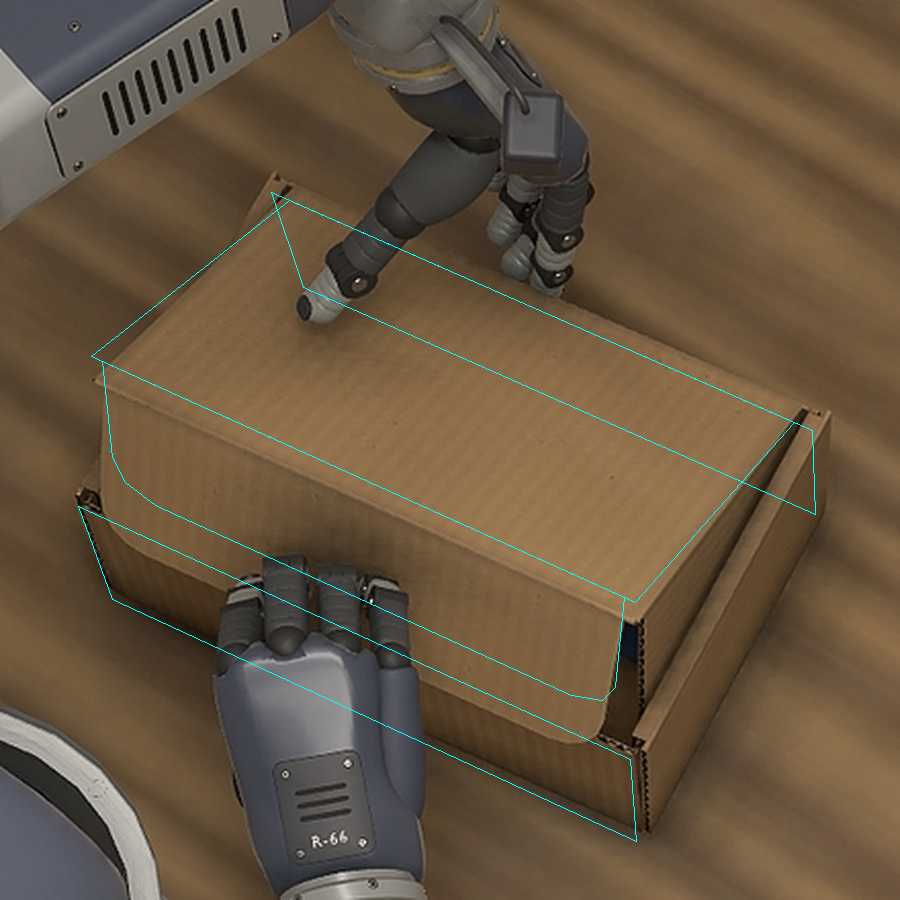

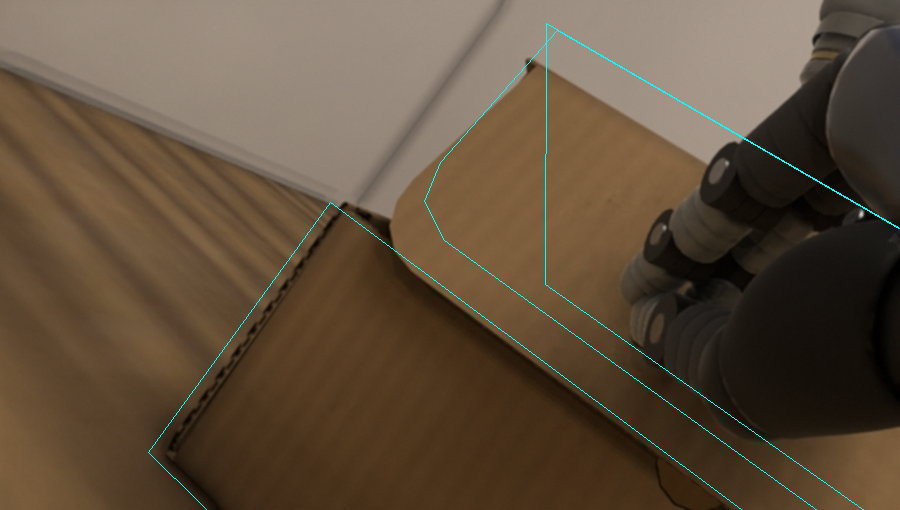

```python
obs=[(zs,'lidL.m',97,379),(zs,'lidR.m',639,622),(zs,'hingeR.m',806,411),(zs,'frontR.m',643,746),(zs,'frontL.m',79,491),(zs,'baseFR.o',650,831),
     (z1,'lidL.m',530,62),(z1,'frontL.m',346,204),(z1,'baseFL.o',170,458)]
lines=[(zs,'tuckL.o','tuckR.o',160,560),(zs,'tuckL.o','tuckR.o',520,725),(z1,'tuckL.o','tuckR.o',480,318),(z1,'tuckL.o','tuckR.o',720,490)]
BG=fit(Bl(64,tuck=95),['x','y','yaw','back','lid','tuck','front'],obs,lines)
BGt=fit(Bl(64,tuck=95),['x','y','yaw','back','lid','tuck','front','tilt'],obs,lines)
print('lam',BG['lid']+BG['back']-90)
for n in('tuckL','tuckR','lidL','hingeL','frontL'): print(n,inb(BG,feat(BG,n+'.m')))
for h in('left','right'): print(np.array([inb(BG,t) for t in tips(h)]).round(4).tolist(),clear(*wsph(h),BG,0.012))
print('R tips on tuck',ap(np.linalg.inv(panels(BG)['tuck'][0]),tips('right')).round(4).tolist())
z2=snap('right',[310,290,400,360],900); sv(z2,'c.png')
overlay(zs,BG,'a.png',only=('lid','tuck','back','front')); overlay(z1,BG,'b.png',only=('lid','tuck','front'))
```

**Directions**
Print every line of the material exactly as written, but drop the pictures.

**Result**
```python
obs=[(zs,'lidL.m',97,379),(zs,'lidR.m',639,622),(zs,'hingeR.m',806,411),(zs,'frontR.m',643,746),(zs,'frontL.m',79,491),(zs,'baseFR.o',650,831),
     (z1,'lidL.m',530,62),(z1,'frontL.m',346,204),(z1,'baseFL.o',170,458)]
lines=[(zs,'tuckL.o','tuckR.o',160,560),(zs,'tuckL.o','tuckR.o',520,725),(z1,'tuckL.o','tuckR.o',480,318),(z1,'tuckL.o','tuckR.o',720,490)]
BG=fit(Bl(64,tuck=95),['x','y','yaw','back','lid','tuck','front'],obs,lines)
BGt=fit(Bl(64,tuck=95),['x','y','yaw','back','lid','tuck','front','tilt'],obs,lines)
print('lam',BG['lid']+BG['back']-90)
for n in('tuckL','tuckR','lidL','hingeL','frontL'): print(n,inb(BG,feat(BG,n+'.m')))
for h in('left','right'): print(np.array([inb(BG,t) for t in tips(h)]).round(4).tolist(),clear(*wsph(h),BG,0.012))
print('R tips on tuck',ap(np.linalg.inv(panels(BG)['tuck'][0]),tips('right')).round(4).tolist())
z2=snap('right',[310,290,400,360],900); sv(z2,'c.png')
overlay(zs,BG,'a.png',only=('lid','tuck','back','front')); overlay(z1,BG,'b.png',only=('lid','tuck','front'))
```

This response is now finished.